Chi nega l’Olocausto su Facebook verrà cancellato
Mark Zuckerberg torna ad esporsi dopo le recenti polemiche, con la volontà di rassicurare la propria audience sui contenuti presenti sulla sua piattaforma. Come? Mandando segnali forti che vale la pena analizzare. L’ultimo risale ad alcune settimane fa ed è un monito a quei profili che ancora negano l’Olocausto su Facebook.
Ban immediato per chi offre versioni distorte dell’Olocausto su Facebook
Così la voce più autorevole del social si è così espresso alcuni giorni fa. Decisione dovuta “all’aumento ben documentato dell’antisemitismo a livello globale ed all’allarmante livello di ignoranza sull’Olocausto, soprattutto tra i giovani”.
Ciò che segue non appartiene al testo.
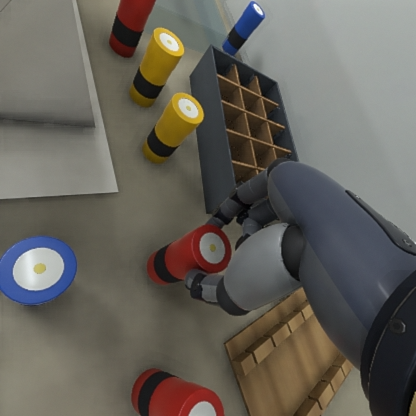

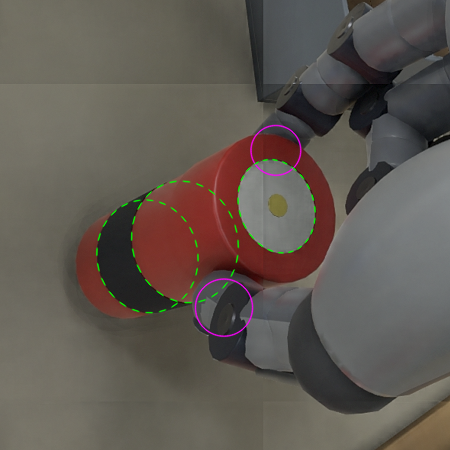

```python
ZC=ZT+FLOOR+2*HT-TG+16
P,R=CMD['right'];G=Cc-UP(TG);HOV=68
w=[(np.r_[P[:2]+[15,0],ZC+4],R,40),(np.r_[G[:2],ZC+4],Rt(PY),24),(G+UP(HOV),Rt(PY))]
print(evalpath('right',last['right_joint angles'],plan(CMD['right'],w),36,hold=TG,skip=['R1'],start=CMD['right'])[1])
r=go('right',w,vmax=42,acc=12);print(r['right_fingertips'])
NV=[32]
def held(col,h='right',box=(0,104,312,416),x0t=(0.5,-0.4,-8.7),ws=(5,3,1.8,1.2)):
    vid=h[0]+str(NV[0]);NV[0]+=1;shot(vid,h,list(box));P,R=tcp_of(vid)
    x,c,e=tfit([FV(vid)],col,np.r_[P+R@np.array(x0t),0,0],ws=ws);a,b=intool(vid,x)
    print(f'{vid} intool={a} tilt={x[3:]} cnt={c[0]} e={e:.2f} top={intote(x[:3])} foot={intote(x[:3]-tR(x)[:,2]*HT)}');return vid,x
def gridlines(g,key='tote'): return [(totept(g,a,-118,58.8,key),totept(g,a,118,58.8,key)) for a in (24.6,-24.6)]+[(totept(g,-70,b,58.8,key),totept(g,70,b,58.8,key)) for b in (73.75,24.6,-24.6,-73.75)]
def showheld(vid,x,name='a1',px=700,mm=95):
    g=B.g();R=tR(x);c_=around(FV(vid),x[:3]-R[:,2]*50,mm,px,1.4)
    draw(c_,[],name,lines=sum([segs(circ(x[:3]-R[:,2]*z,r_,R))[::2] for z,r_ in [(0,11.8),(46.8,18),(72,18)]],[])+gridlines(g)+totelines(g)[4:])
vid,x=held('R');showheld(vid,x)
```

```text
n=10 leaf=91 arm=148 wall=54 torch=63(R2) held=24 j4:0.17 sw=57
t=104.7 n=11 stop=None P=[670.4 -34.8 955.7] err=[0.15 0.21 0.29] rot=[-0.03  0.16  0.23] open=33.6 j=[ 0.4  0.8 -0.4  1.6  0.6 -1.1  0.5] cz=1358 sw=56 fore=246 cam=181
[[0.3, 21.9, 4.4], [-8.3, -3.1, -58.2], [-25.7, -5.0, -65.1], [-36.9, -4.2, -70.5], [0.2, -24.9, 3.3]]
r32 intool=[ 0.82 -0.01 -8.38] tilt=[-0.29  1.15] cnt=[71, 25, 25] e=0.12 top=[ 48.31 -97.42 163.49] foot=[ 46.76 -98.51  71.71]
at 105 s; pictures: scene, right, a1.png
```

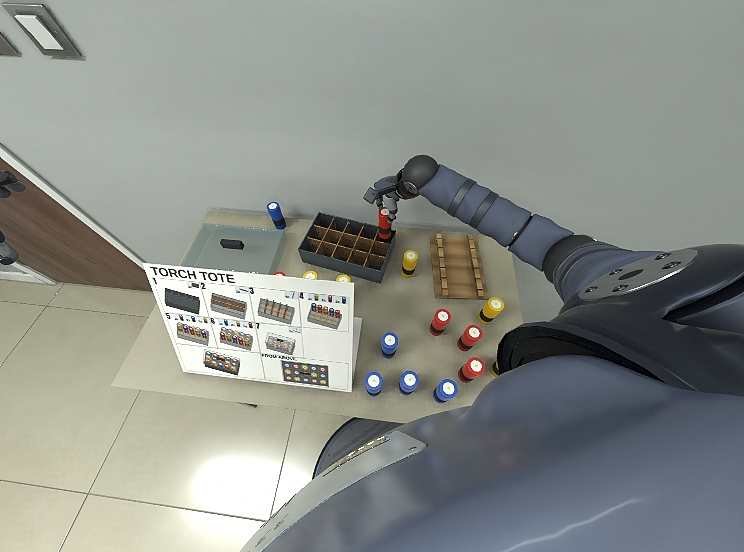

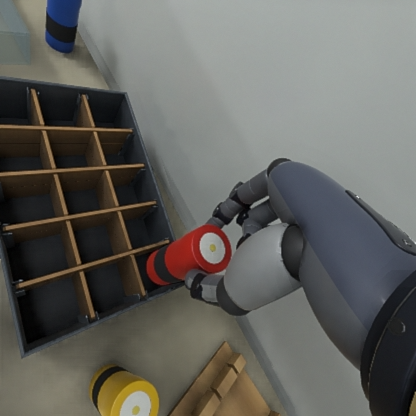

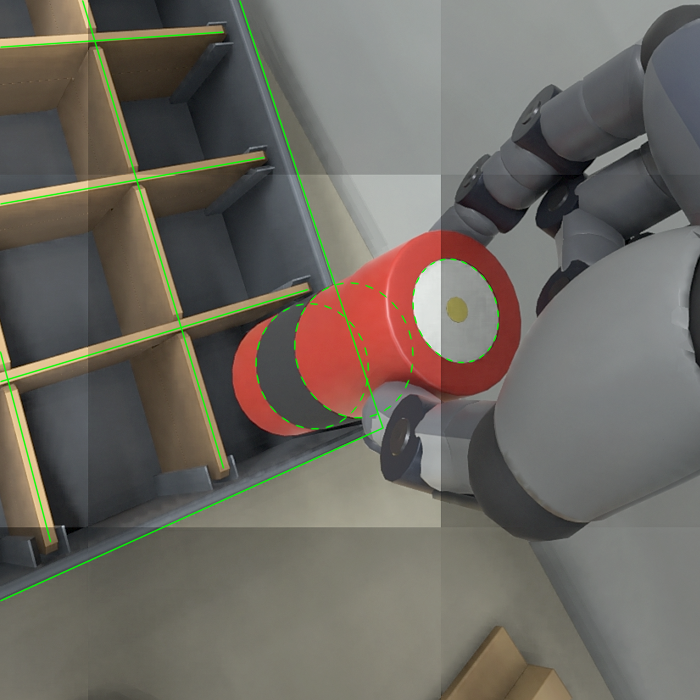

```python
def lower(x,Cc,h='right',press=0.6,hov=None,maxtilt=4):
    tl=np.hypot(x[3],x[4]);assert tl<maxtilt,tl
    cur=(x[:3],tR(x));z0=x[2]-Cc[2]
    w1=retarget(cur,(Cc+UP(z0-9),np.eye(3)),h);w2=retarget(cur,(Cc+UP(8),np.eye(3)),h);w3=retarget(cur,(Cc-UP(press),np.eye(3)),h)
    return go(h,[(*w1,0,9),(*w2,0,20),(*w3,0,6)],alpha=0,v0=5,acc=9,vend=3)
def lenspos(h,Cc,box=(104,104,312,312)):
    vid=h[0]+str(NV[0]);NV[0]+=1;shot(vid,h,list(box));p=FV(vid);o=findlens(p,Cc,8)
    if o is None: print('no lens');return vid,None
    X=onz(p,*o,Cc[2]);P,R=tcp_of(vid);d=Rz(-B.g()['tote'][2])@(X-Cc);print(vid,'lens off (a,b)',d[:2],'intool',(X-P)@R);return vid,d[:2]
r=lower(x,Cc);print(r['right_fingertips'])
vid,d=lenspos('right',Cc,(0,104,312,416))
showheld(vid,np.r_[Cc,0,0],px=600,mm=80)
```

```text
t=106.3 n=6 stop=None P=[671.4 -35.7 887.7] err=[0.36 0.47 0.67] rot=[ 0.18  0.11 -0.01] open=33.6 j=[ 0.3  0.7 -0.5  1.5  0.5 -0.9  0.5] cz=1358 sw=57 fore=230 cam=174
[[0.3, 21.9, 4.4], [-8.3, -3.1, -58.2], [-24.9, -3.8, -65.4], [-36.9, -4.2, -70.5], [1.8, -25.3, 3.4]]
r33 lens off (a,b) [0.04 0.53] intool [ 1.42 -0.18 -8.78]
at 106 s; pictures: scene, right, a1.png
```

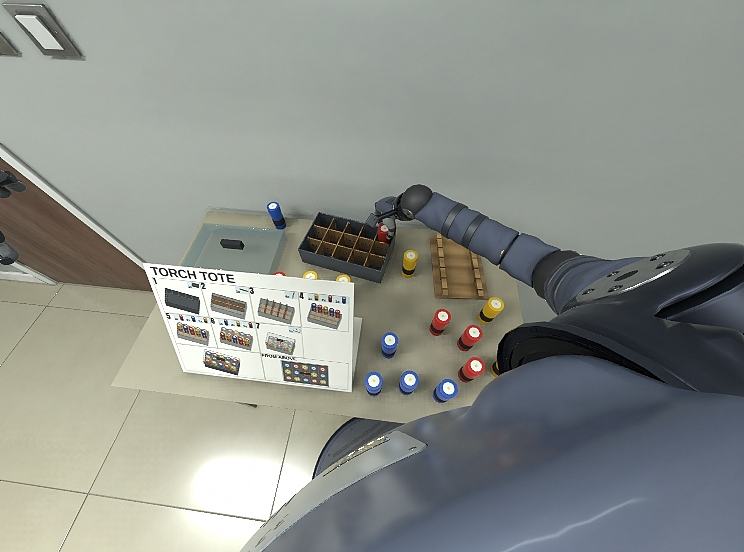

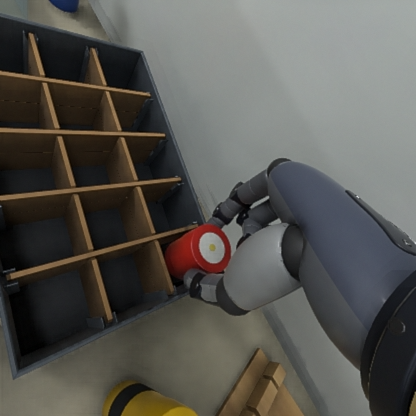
Una svolta inaspettata rispetto alle posizioni del 2018
Due anni fa lo stesso Zuckerberg aveva dichiarato che Facebook non avrebbe rimosso tali contenuti, ammettendo che il social avrebbe potuto commettere “errori involontari”. Nello specifico, significa rischiare che il machine learning si possa inceppare nella lettura di certe parole chiave e punire incolpevoli. Tuttavia, due anni dopo, sembra che questo problema sia ormai ovviato.
La ricerca che ha allarmato il proprietario di Facebook
La statistica citata dall’autore di tali dichiarazioni è molto preoccupante. Quasi il 25% degli adulti americani di età compresa tra i 18 e i 39 anni crede infatti che l’Olocausto sia “falso o esagerato” oppure afferma di non ritenersi certo del fatto che sia realmente accaduto.
Il dualismo in cui il social è stato costretto a vivere
Per mesi, il dilemma è stato difendere la libertà di espressione o combattere il danno causato dal minimizzare o addirittura negare l’orrore dell’Olocausto. Alla fine le statistiche hanno avuto un peso considerevole per far pendere l’ago della bilancia da una parte. “Tracciare le linee giuste tra ciò che è o non è un discorso accettabile non è affatto semplice, ma con lo stato attuale del mondo, credo che questo sia il giusto equilibrio“.
Linea ancora non condivisa da tutti i social network
Non tutti i social però sono allineati a questo pensiero. Twitter, ad esempio, ha ancora una posizione indecisa sulla questione. E’ necessario però che ogni piattaforma sappia distinguere tra il diritto di concedere l’opinione e quello di offendere la memoria di milioni di persone. A prescindere da quanti utenti rischia di perdere nella scelta.